La tristesse ou la mélancolie paralysent inversement cette capacité d’imagination, et confinent l’homme dans un huis clos délétère. Alors que le joie et l’imagination affranchissent l’homme des rigidités de la matière et du réel, la tristesse et la mélancolie l’y ramènent sans cesse et elles l’y enferment. Elles obsèdent son esprit et font obstacle à la ‘Avodat Hachem (le service divin). Il est, par exemple, très difficile de prier avec la concentration appropriée lorsque l’on est assailli par de telles pensées.

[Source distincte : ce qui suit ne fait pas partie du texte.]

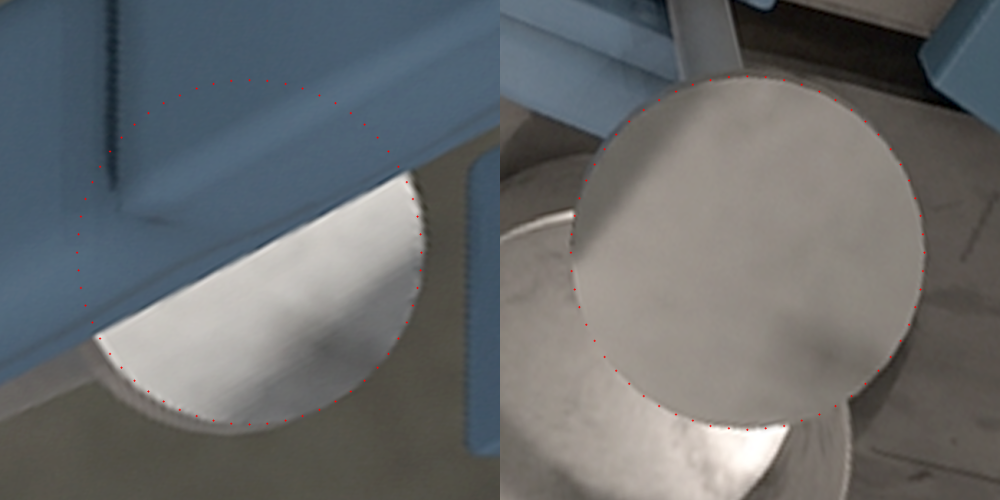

Il n’est évidemment pas simple de faire fi des sentiments de tristesse ou de mélancolie lorsqu’ils surviennent, bien souvent malgré nous, à notre corps et notre esprit défendant. C’est un élément de la nature humaine qui ne s’efface pas en le décrétant, et qui requiert un travail considérable de construction intérieure.
Toutefois, la joie à laquelle nous exhorte nos Sages relève avant tout d’un sentiment de gratitude vis-à-vis de D.ieu mais aussi de confiance apaisée dans Sa providence qui intervient auprès de chacun avec bonté. C’est bien souvent en prenant le temps de méditer sur Sa grandeur, sur les multiples cadeaux et miracles du quotidien que l’on en vient à trouver l’apaisement et la confiance dans la providence divine.

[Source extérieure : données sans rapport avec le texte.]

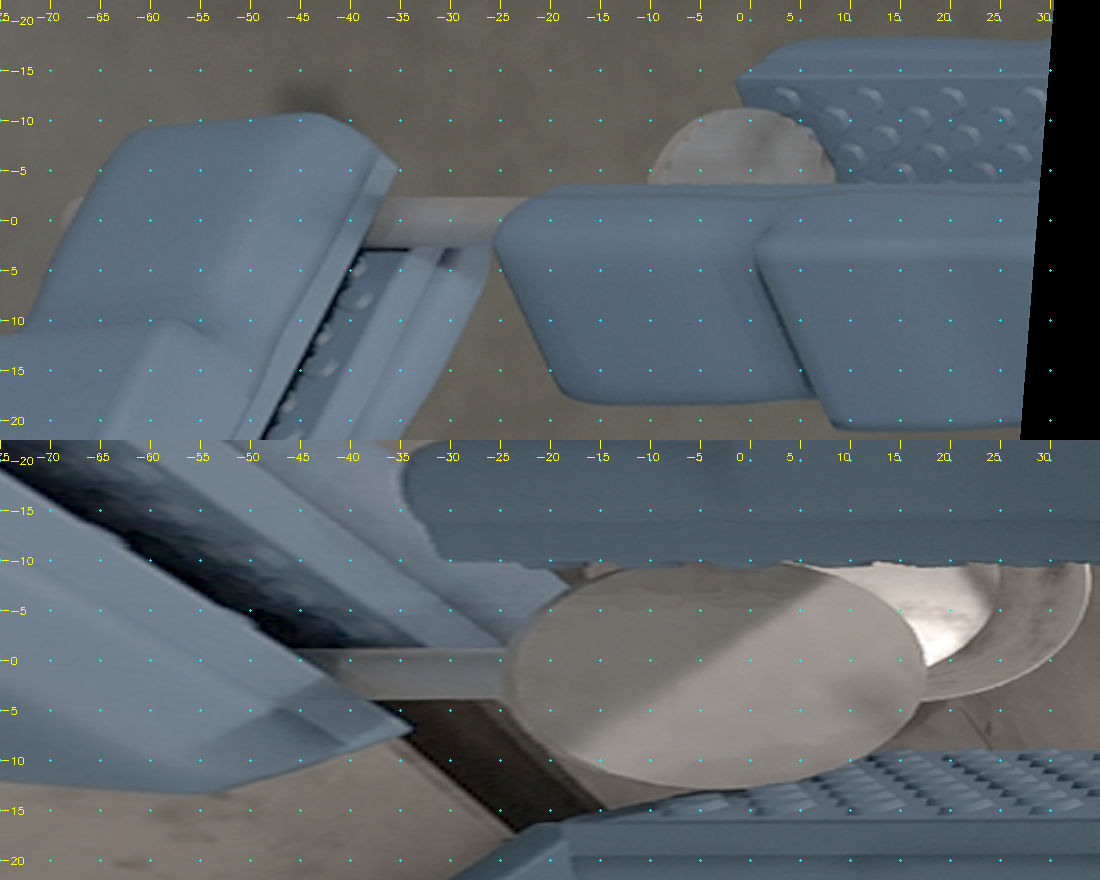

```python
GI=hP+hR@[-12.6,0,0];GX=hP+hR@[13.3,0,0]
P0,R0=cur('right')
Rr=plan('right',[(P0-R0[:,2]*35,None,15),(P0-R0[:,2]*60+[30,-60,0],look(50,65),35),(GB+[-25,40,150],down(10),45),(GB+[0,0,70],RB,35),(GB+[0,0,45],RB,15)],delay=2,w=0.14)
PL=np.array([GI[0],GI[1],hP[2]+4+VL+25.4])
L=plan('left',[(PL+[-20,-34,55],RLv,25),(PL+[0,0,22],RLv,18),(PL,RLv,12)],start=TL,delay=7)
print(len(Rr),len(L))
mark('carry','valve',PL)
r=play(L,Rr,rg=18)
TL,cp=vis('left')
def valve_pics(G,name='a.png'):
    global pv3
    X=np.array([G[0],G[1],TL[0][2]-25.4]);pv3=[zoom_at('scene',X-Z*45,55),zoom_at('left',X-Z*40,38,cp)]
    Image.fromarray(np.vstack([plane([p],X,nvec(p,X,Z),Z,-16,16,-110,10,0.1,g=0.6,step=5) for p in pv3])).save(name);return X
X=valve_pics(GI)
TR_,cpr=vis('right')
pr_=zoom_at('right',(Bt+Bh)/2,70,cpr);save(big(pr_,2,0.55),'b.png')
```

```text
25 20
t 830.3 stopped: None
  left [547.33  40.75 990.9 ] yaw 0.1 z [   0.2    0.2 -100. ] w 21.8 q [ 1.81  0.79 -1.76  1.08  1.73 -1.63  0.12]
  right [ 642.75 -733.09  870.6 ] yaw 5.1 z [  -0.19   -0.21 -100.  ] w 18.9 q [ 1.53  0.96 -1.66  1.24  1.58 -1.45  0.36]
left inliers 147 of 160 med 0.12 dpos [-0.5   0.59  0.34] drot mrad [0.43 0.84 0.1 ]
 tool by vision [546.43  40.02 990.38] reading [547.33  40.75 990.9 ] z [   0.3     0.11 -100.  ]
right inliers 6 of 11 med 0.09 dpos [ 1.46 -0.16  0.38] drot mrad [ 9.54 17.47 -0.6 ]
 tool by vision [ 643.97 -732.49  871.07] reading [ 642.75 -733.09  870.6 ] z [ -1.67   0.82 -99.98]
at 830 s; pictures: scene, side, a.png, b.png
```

Il convient à cet égard de développer une sensibilité particulière aux différents messages qui nous sont envoyés par Hachem, aussi bien dans les élèvements anodins du quotidien que dans des évènements plus extraordinaires. Nous pourrions dire ainsi que le pessimisme est de nature, alors que l’optimisme est de culture.
Il convient, chacun à son niveau, de s’éduquer progressivement à la « Sim’ha », c’est-à-dire à une vision apaisée et confiante de la vie, attentive aux signes de la providence, et consciente des merveilleuses richesses qu’offre le futur.